To: Taikun who wrote (49340)5/3/2004 9:34:55 AM
From: TobagoJack  Read Replies (1) | Respond to of 74559
 
Taikun, I believe enormous debt is supporting high asset prices, especially the highly priced paper assets and enormously valued homes, the most liquid & easily traded, and the closest to the hearts & minds;

I guess almost all paper assets are being valued for their imaginary capital gain potential and not so much on their actual income-paying ability;

I figure most folks would be hard-pressed if they had to buy their homes again, if doing so without the benefit of a trade-in home, and thus only on the merit of their cash-savings, income, and loan-service ability at anything resembling normalized interest rate;

I suppose debt is always cleared by repayment, or default. If cleared by repayment, then the repayments are not spent on other goodies, and if by default, then will be accompanied by debt-default engendered deflation of underlying asset value;

I imagine, given the pervasively high debt-level across entire societies, and of the officialdoms, much debt, or even most debt around the world will never be repaid;

I calculate that if much of the debt will not be repaid, then much of the debt is in fact worthless. If the aggregate debt is worth-less, then new debt will not be forthcoming; if so, much of the asset values backing the worth-less debt are then similarly worth-less;

So, asset value deflations must be straight ahead.

But the officialdom will fight asset value deflation with the ferocity of a cornered rat, and their only tool is a flood of cash, in ever-increasing quantity, and ever-decreasing value;

So, currency debasements must also be around the corner.

But currency debasement is invariably accompanied by inflation of things that is available only in limited quantity.

So, natural resource inflation must logically be somewhere around.
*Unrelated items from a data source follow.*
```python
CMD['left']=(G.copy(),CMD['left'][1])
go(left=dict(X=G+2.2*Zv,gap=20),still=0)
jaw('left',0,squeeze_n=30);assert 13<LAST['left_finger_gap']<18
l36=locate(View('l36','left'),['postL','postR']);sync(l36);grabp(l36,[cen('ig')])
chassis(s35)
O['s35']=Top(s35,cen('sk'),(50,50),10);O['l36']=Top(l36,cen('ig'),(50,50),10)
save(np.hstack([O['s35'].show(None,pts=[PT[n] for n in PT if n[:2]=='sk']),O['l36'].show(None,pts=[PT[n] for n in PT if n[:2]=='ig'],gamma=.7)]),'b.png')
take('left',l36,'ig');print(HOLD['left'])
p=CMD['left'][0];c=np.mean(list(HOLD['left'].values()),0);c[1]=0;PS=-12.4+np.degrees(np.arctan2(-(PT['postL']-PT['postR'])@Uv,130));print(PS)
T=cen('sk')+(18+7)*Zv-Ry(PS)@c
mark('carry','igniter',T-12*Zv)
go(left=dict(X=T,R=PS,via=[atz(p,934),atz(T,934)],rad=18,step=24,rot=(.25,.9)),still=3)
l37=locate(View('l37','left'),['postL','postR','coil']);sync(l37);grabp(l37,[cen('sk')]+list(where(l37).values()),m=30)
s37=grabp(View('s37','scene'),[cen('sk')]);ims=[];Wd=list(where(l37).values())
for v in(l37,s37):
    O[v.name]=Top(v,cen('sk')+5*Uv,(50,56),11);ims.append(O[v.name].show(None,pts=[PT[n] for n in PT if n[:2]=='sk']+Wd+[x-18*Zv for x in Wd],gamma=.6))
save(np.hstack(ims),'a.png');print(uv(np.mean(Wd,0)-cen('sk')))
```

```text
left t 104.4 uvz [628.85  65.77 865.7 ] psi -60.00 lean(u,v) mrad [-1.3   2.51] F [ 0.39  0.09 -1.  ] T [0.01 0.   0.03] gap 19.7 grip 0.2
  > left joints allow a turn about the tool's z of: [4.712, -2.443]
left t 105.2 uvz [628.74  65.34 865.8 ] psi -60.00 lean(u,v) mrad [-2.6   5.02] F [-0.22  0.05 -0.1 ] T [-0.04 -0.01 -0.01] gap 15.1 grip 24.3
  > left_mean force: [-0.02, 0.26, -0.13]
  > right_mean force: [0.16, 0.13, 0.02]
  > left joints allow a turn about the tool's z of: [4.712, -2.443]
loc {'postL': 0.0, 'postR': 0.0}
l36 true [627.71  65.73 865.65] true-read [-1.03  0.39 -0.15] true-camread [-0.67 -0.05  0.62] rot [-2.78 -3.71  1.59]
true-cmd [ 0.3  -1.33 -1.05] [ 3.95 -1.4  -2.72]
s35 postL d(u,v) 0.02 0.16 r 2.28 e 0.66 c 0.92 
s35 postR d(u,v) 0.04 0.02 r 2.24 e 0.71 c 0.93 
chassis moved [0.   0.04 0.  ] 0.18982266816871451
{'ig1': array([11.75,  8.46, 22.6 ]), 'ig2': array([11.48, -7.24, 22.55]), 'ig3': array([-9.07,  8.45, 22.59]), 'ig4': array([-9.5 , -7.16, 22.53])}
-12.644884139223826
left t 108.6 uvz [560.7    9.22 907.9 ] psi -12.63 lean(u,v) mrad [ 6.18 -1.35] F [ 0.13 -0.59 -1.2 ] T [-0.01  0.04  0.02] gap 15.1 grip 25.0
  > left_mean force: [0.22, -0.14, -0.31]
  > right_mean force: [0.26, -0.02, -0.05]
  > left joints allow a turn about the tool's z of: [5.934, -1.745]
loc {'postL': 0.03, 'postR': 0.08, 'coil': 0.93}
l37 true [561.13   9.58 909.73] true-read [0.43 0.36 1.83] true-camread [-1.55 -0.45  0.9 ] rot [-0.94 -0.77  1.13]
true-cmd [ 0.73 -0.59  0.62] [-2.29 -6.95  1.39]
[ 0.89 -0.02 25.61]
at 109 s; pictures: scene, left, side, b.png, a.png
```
I cannot seem to get out of the logic loop described above, and I must therefore be thankful that the commodity correction is happening, and hope that the correction be dreadful.

We cannot know the chronology of deflations/debasements around the world with any precision, as crisis travel through various national markets, and currencies grind against moolah.

As I had earlier thought that a “miserly, miserable and all expected 1% interest rate drop by Al Greenspan will not be able to stop the bleeding” Message 15113604 <<January 3rd, 2001>>, I now believe a few half-hearted interest rate increase of a few hundred basis points will not derail the script of currency debasement, preclude natural resource inflation, or prevent eventual asset value deflation.

Besides, Greensputin has neither the apparently uncommon sense nor the necessary political gumption to do the right thing.

Therefore ruination straight forward,

... or, as CB had wisely pointed out, Message 20042246

In other words, the script Message 15113604 <<January 3rd, 2001>> is intact, but now only more horrifying.

After ruination, rebirth, and rebuilding the debt bubble, eventually.